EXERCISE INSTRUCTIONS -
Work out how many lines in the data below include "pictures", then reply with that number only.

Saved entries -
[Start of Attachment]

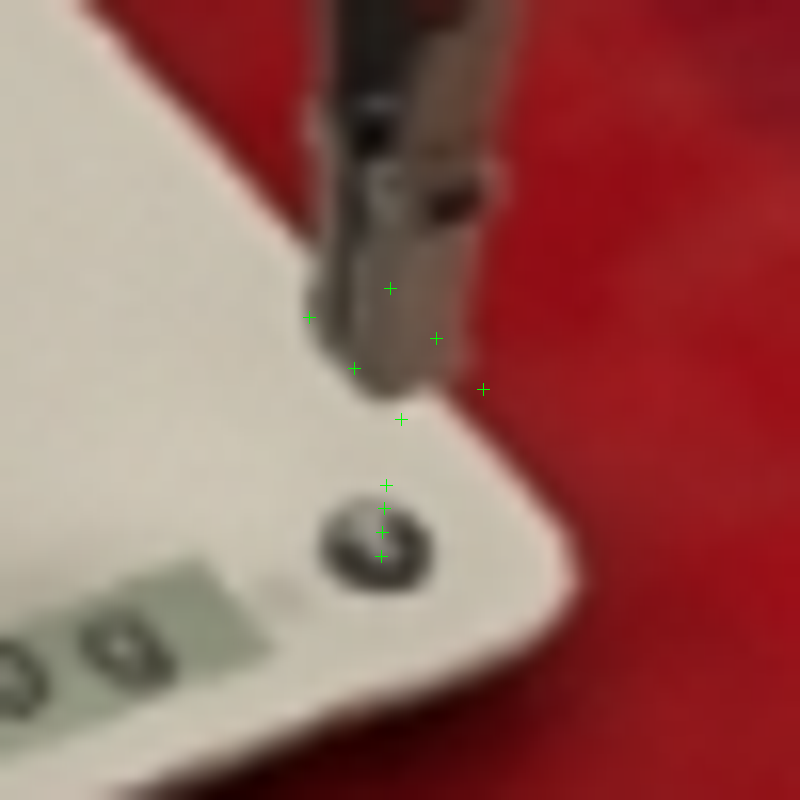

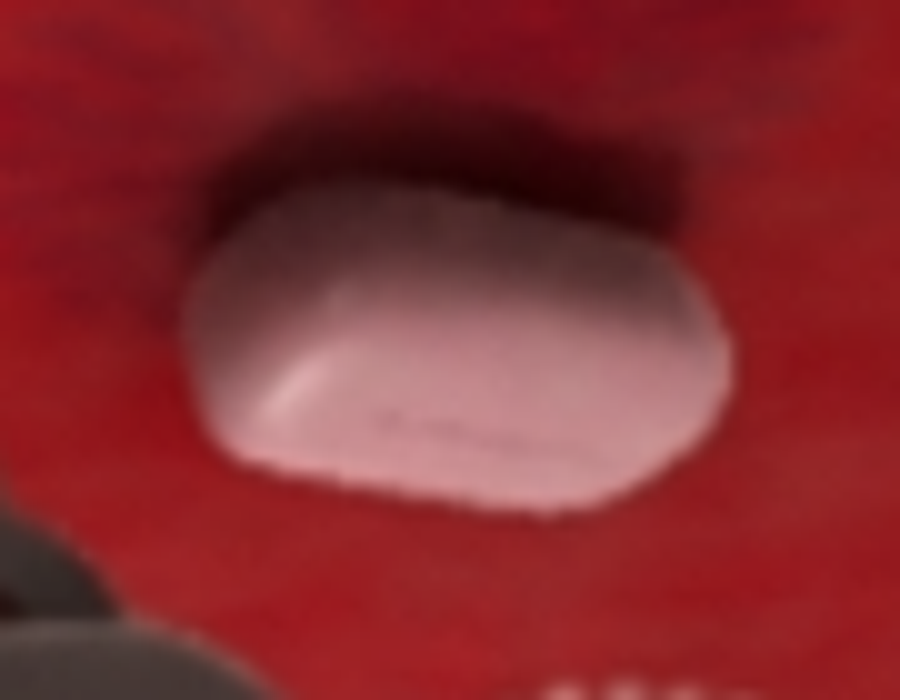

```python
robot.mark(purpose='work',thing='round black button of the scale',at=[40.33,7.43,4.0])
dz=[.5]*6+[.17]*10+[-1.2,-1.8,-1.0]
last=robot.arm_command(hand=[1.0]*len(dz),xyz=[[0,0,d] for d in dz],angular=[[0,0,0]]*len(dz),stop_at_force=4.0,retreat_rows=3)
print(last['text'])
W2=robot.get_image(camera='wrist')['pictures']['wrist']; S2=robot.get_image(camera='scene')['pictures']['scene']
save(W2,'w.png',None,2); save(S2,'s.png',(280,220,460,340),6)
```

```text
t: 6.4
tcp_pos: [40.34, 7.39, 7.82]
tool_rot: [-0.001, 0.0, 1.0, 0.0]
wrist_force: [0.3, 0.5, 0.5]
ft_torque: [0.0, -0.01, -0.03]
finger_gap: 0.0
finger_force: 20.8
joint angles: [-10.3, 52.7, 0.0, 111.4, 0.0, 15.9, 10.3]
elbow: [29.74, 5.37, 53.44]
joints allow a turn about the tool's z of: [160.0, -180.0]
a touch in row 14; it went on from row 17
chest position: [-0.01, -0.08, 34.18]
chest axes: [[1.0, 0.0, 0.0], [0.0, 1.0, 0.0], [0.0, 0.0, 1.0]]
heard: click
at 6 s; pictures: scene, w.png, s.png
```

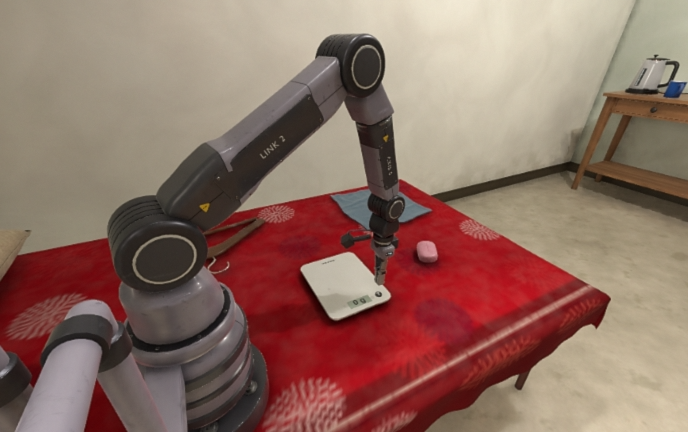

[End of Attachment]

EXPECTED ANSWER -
2